Dua Tradisi, Satu Makna: Tahun Baru Islam dan Satu Suro dalam Bingkai Kebhinekaan

  • Whatsapp

LAMONGAN | DN – Saat matahari perlahan tenggelam di ufuk barat, sebuah pergantian waktu yang sakral pun dimulai. Senja bukan sekadar penanda berakhirnya hari, tetapi juga menjadi gerbang spiritual yang mempertemukan dua tradisi besar: Tahun Baru Islam 1 Muharram dan malam Satu Suro dalam penanggalan Jawa.

Bagi masyarakat Jawa-Muslim, momen ini bukan hanya perayaan kalender, melainkan ruang refleksi yang sarat makna. Dua tradisi yang lahir dari akar berbeda itu berjalan beriringan, menyatu dalam harmoni budaya dan spiritualitas yang telah diwariskan lintas generasi.

Bacaan Lainnya
(adsbygoogle = window.adsbygoogle || []).push({});

Di berbagai sudut kampung dan kota, suasana menyambut 1 Muharram terasa hangat dan penuh harap. Halaman masjid menjadi titik temu warga, dihiasi cahaya obor dan lentera yang digenggam anak-anak hingga orang dewasa. Pawai obor itu bukan sekadar tradisi, melainkan simbol doa agar tahun baru membawa terang iman, keberkahan, dan petunjuk hidup.

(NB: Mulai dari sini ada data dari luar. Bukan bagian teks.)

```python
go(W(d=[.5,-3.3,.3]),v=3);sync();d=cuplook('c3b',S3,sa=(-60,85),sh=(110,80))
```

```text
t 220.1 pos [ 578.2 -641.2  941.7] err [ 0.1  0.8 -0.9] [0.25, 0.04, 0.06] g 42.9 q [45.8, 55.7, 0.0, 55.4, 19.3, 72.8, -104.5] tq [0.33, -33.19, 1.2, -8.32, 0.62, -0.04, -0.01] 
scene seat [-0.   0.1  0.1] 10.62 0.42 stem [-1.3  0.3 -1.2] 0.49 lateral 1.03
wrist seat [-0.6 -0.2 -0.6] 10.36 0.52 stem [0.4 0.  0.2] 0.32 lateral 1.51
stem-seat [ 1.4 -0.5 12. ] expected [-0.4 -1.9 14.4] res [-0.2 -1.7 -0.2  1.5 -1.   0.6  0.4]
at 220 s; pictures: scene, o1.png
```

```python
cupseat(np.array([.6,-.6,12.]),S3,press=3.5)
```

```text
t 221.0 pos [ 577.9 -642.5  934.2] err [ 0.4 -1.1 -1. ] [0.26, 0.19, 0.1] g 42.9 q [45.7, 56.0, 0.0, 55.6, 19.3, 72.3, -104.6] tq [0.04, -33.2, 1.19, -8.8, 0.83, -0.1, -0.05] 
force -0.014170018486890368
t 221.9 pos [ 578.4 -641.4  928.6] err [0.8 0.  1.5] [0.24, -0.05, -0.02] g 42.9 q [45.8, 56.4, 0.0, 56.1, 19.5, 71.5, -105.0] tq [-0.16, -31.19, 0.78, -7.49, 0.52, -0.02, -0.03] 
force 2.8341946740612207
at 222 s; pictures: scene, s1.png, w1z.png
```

Takbir dan doa akhir tahun serta awal tahun menggema, mengiringi kesadaran kolektif akan makna hijrah—bukan sekadar perpindahan fisik, tetapi perubahan batin. Tahun baru Hijriah dimaknai sebagai ajakan untuk meninggalkan keburukan, memperbaiki diri, dan melangkah menuju kehidupan yang lebih bertakwa.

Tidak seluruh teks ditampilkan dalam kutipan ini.